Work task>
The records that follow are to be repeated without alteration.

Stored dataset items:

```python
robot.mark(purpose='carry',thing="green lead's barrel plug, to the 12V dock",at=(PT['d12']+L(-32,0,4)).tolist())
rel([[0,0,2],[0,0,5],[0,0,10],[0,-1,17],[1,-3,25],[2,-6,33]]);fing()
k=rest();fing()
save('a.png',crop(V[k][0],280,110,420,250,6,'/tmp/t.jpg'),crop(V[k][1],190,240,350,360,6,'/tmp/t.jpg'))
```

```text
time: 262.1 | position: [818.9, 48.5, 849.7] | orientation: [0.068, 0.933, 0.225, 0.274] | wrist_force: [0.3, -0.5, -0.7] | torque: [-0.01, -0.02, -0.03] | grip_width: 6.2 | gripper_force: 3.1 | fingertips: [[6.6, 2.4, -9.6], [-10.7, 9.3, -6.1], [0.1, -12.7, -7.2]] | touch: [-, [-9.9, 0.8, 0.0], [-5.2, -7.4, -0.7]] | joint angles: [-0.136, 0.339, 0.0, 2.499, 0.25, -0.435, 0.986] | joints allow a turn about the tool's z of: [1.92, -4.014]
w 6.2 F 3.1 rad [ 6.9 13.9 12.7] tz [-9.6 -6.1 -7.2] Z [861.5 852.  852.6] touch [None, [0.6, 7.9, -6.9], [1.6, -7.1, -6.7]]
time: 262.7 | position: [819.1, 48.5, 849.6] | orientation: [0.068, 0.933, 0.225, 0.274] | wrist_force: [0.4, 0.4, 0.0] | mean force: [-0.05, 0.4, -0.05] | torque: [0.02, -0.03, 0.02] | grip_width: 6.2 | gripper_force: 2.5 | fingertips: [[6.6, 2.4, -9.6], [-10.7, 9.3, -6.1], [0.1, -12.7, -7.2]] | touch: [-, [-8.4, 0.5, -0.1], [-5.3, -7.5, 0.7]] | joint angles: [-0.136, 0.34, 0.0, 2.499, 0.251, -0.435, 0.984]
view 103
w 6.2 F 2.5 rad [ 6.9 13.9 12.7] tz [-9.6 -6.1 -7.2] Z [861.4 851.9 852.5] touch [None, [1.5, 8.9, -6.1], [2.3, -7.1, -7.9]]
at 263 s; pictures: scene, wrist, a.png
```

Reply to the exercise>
```python
robot.mark(purpose='carry',thing="green lead's barrel plug, to the 12V dock",at=(PT['d12']+L(-32,0,4)).tolist())
rel([[0,0,2],[0,0,5],[0,0,10],[0,-1,17],[1,-3,25],[2,-6,33]]);fing()
k=rest();fing()
save('a.png',crop(V[k][0],280,110,420,250,6,'/tmp/t.jpg'),crop(V[k][1],190,240,350,360,6,'/tmp/t.jpg'))
```

```text
time: 262.1 | position: [818.9, 48.5, 849.7] | orientation: [0.068, 0.933, 0.225, 0.274] | wrist_force: [0.3, -0.5, -0.7] | torque: [-0.01, -0.02, -0.03] | grip_width: 6.2 | gripper_force: 3.1 | fingertips: [[6.6, 2.4, -9.6], [-10.7, 9.3, -6.1], [0.1, -12.7, -7.2]] | touch: [-, [-9.9, 0.8, 0.0], [-5.2, -7.4, -0.7]] | joint angles: [-0.136, 0.339, 0.0, 2.499, 0.25, -0.435, 0.986] | joints allow a turn about the tool's z of: [1.92, -4.014]
w 6.2 F 3.1 rad [ 6.9 13.9 12.7] tz [-9.6 -6.1 -7.2] Z [861.5 852.  852.6] touch [None, [0.6, 7.9, -6.9], [1.6, -7.1, -6.7]]
time: 262.7 | position: [819.1, 48.5, 849.6] | orientation: [0.068, 0.933, 0.225, 0.274] | wrist_force: [0.4, 0.4, 0.0] | mean force: [-0.05, 0.4, -0.05] | torque: [0.02, -0.03, 0.02] | grip_width: 6.2 | gripper_force: 2.5 | fingertips: [[6.6, 2.4, -9.6], [-10.7, 9.3, -6.1], [0.1, -12.7, -7.2]] | touch: [-, [-8.4, 0.5, -0.1], [-5.3, -7.5, 0.7]] | joint angles: [-0.136, 0.34, 0.0, 2.499, 0.251, -0.435, 0.984]
view 103
w 6.2 F 2.5 rad [ 6.9 13.9 12.7] tz [-9.6 -6.1 -7.2] Z [861.4 851.9 852.5] touch [None, [1.5, 8.9, -6.1], [2.3, -7.1, -7.9]]
at 263 s; pictures: scene, wrist, a.png
```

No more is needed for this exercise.